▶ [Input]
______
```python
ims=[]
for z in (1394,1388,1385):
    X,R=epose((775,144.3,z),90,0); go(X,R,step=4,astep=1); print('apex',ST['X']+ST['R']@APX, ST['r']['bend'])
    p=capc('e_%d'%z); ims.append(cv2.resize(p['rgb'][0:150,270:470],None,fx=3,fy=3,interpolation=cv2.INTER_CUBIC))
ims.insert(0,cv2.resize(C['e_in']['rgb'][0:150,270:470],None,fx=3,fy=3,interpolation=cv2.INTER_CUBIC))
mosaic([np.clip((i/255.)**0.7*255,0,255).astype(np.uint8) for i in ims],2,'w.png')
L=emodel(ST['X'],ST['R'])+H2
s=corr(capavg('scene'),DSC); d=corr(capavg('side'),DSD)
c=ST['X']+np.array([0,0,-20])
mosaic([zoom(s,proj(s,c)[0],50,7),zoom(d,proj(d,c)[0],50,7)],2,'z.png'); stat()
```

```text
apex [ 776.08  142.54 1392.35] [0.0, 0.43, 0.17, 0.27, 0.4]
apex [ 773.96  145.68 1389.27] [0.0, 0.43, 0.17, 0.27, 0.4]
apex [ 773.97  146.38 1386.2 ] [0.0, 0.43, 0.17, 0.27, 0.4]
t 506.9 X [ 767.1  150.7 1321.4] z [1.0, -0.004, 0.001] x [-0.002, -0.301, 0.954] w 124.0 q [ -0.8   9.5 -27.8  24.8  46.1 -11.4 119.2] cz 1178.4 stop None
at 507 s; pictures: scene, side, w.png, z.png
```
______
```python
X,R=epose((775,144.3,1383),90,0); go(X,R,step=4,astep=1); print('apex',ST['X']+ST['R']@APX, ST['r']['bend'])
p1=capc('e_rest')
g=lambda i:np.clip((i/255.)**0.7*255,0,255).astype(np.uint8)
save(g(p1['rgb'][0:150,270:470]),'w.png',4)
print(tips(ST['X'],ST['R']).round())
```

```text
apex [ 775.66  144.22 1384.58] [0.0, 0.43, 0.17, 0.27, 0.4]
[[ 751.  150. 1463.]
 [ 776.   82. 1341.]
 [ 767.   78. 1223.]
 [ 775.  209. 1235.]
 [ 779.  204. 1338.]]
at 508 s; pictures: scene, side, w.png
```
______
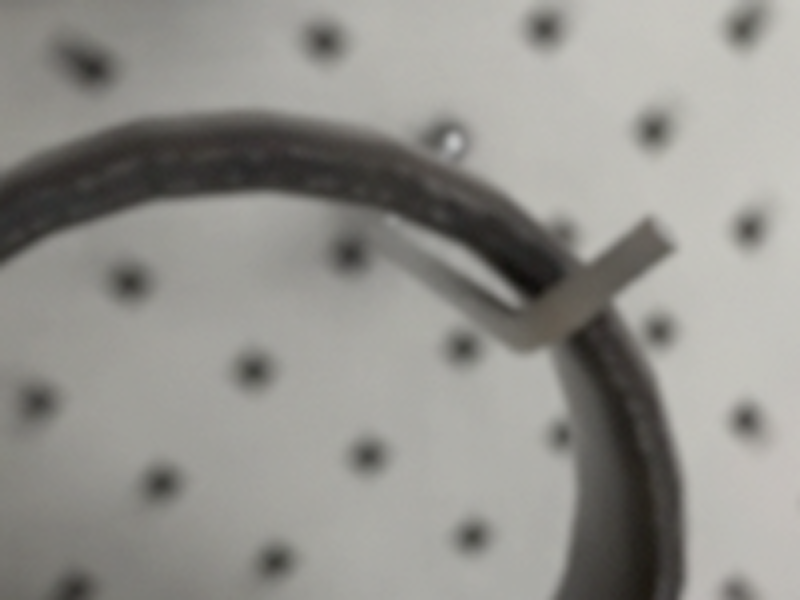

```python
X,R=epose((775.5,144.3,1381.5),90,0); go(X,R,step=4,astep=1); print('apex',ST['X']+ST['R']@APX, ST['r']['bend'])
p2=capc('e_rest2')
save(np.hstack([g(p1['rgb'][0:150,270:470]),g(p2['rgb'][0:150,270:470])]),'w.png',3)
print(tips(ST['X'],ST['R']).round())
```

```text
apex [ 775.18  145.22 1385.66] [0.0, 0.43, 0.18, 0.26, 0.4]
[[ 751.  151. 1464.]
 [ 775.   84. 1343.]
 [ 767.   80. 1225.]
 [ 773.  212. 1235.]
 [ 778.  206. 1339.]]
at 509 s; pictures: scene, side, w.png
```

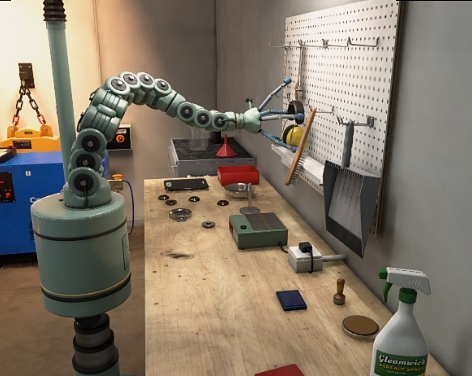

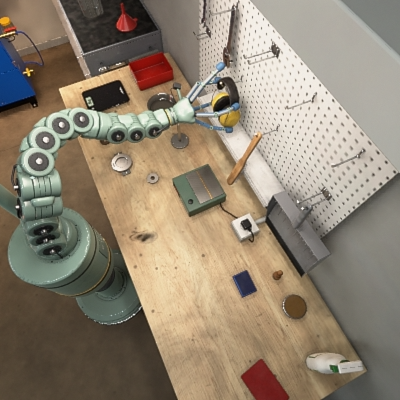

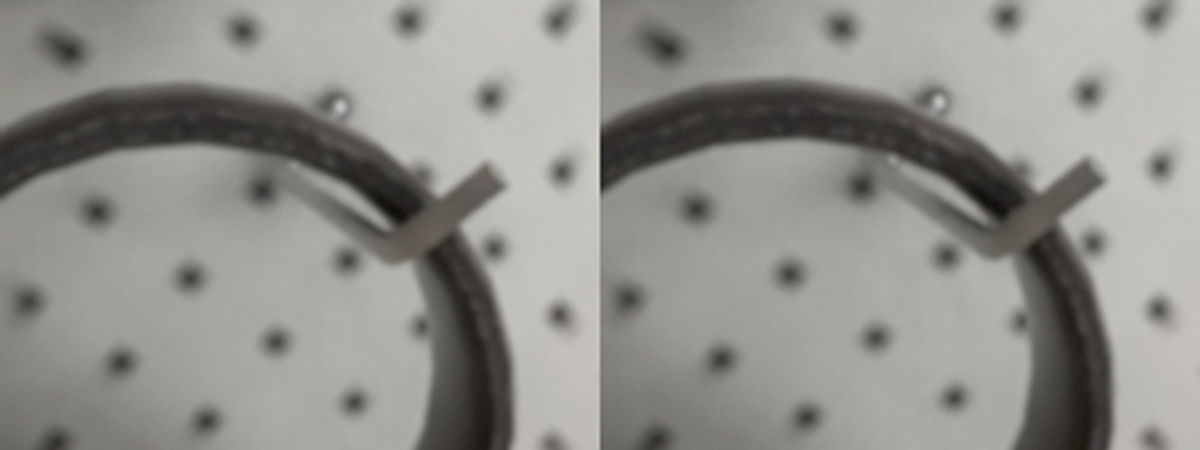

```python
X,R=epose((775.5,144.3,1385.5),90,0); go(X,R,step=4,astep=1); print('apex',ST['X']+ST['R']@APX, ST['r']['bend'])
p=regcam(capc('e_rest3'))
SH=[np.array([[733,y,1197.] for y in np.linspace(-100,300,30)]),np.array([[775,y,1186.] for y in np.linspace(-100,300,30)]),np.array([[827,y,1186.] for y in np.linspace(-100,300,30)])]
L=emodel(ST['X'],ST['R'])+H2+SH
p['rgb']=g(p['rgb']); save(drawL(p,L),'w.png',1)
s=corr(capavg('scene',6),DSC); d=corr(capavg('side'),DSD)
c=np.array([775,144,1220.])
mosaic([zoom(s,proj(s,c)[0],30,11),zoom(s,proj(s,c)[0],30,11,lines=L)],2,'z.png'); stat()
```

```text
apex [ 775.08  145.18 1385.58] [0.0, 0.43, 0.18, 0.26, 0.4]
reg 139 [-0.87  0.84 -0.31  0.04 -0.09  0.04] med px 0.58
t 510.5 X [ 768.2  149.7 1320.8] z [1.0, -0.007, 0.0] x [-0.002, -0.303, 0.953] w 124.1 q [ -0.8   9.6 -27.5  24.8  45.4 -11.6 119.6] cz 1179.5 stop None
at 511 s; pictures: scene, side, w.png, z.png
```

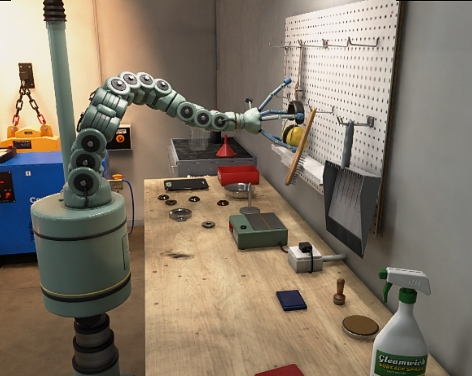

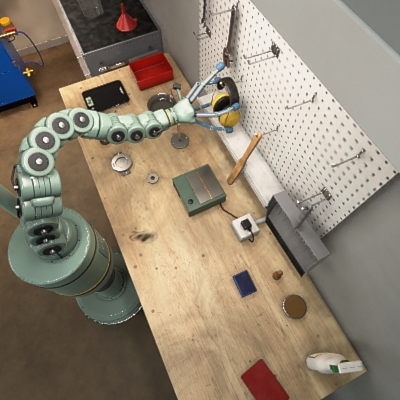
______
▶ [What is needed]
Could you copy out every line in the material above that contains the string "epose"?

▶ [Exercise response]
    X,R=epose((775,144.3,z),90,0); go(X,R,step=4,astep=1); print('apex',ST['X']+ST['R']@APX, ST['r']['bend'])
X,R=epose((775,144.3,1383),90,0); go(X,R,step=4,astep=1); print('apex',ST['X']+ST['R']@APX, ST['r']['bend'])
X,R=epose((775.5,144.3,1381.5),90,0); go(X,R,step=4,astep=1); print('apex',ST['X']+ST['R']@APX, ST['r']['bend'])
X,R=epose((775.5,144.3,1385.5),90,0); go(X,R,step=4,astep=1); print('apex',ST['X']+ST['R']@APX, ST['r']['bend'])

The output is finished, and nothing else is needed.